Ante la previsible caída (y constatada huída, en un ejercicio propio de la ‘ficción’ creada por mis admirados Azcona y Berlanga) del monarca emérito, ese prohombre que ‘trajo’ la democracia a este inefable paìs, resulta repulsiva, a la par que inquietante, la defensa que algunos todavía hacen de su figura sin el menor asomo de vergüenza. «Es posible que cobrara comisiones, pero trajo mucho dinero a este país”, he escuchado hoy mismo por casualidad en cierto medio televisivo (que rima también con repulsivo). Claro que si el mismo tipo que está al frente Gobierno, ese que preside un partido que todavía se autodenomina socialista, apuntala a la monarquía afirmando que “se juzga a las personas y no a las instituciones”, pues qué podemos esperar. Solo sus socios gubernamentales, los que creo que todavía se llaman Unidas Podemos, mantienen una postura aparentemente crítica con el sistema, veremos por cuánto tiempo. Sin embargo, el hecho de que el rey Juan Carlos haya resultado un corrupto en lo económico, y no solo en lo moral como corresponde a todos los de su especie, no debería resultar tan sorprendente para todo el que tenga la conciencia y el cerebro bien oxigenados. Al fin y al cabo, los libertarios somos conscientes de que el Estado, cualquier forma de Estado, supone un saqueo constante.
Nos gusta pensar, gracias a esa ilusión todavía vigente que llamamos progreso, que todas las monarquías están destinadas a la obsolescencia. Para cualquiera que tenga la más mínima sensibilidad democrática, y no entramos todavía en visiones revolucionarias de mayor calado, debería resultarle rechazable una institución basada en el privilegio de cuna. No es así en este indescriptible país, cuando tanto personaje mediático, a pesar de considerarse republicano, afirma que la monarquía ha sido y es un garante de la democracia. Ha sido un discurso tan manido, desde esa farsa que fue la llamada Transición, un peloteo tan recurrente hacia la figura del borbón, que seguir escuchándolo en estos momentos entra en el terreno del esperpento patrio. Debemos, una vez más, hacer un saludable ejercicio de memoria en un país donde ha sido manipulada hasta el hastío. El denominado rey emérito, aunque no hubiera robado ni un céntimo más allá del saqueo que ya supone la institución monárquica, no ha sido nada ejemplar. Conviene recordar que no fue solo amamantado por un dictador repugnante, sino que poco antes de su muerte todavía estaba ensalzando su figura como un ejemplo de virtudes.
Que se haya alabado hasta la nausea a Juan Carlos de Borbón es un insulto para todos aquellos que lucharon contra el régimen franquista y tuvieron que soportar, no solo que el dictador falleciera en la cama, sino todo un proceso fraudulento de transacción democrática.
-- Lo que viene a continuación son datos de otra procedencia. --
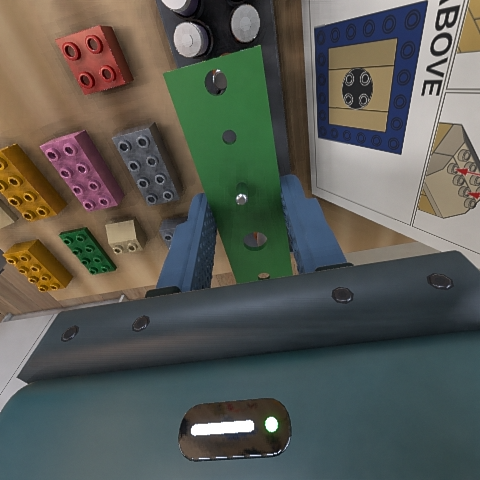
Si a partir de 1975, el monarca junto a muchos franquistas, con la connivencia de partidos que se llaman democráticos e incluso progresistas, decidió que un sistema autárquico no tenía ya cabida en Europa fue por pura conveniencia. Más aún seis años después, cuando el intento de golpe de Estado, por lo que insistir en la figura del rey como defensor de la democracia es una insultante broma. Esto se viene haciendo desde hace más de 40 años, desde que Adolfo Suárez afirmara que «sin monarquía, no hay democracia». Claro que este indescriptible país llamado España necesitaba una profunda transformación tras la dictadura, fue consciente Juan Carlos junto a muchos otros privilegiador líderes políticos y económicos. Si ese proceso lo lideraba una fuerza supuestamente progresista, con ese inicuo personaje al frente que fue y es Felipe González, estaba asegurado un apaciguamiento y un papanatismo, que llegan hasta hoy. La monarquía tiene con seguridad los años contados, pero tal vez lo sustituya un régimen republicano, que solo suponga algún cambio cosmético. Frente a esta mediocre realidad, seguiremos criticando, profundizando y haciendo memoria libertaria.